ESPE2024 Poster Category 2 GH and IGFs (22 abstracts)
Klinik für Kinder und Jugendmedizin, Klinikum Bremen Nord, Bremen, Germany
A 15y old girl presented with severe hypoglycaemic symptoms in combination with low blood glucose levels (<60 mg/dl). She had symptoms for over 1 year in combination with reduced activity, development of oligomenorrhoea after 2 years of normal cycles, increased fluid intake. Continuous sc. glucose measurement revealed constantly low or reduced glucose levels apart from a few increases after meals. Metabolic laboratory testing was normal apart from a single diminished GH level during hypoglycaemia. Insulin and C-peptide levels were appropriate to glucose levels with no sign of hyperinsulinism. MRI’s from brain and abdomen were normal.
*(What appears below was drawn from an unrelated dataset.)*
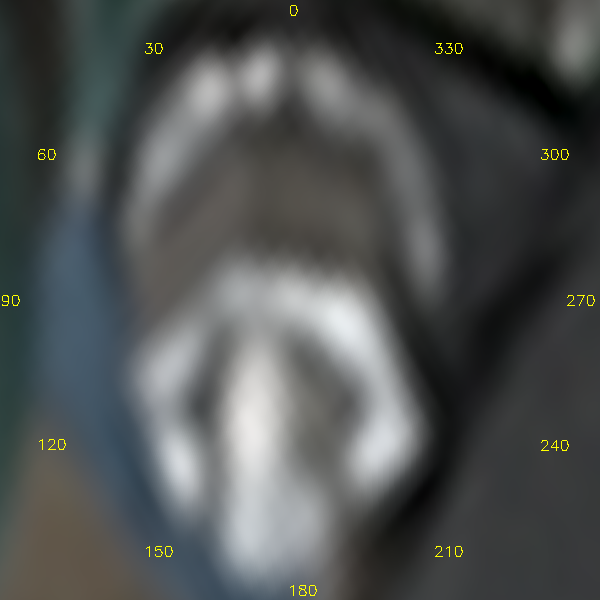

Oral glucose tolerance test showed normal increase of serum glucose, high normal insulin levels decreasing appropriately in relation to glucose levels. However, after 3 hours, serum glucose fell to 54 mg/dl. Laboratory investigations afterwards every 20 min up to 1 hour show a low GH levels (< 5ng/ml and a low but normal cortisol increase (>12 mg/dl) with normal values for all other parameters of glucose metabolism. Then, after an arginine infusion test, GH values were below 8 ng/ml so that an insufficient GH secretion was diagnosed. Treatment with GH was started. Since 2 injections of GH/d were necessary to prevent hypoglycaemia, we started with long acting GH (Ngenla) 46 mg/week. Subcutaneous glucose levels rose but still on 2 occasions hypoglycaemia occurred. Treatment was increased to 54 mg/week. Glucose levels still were in the lower normal range but no glucose levels below 70 mg/dl were encountered and the girl remained without hypoglycaemic symptoms together with an overall improvement of activity and wellbeing. The patient presents an unusual symptom of GH deficiency at this age. Continuous increase of GH levels with a long acting GH preparation abolished the symptoms.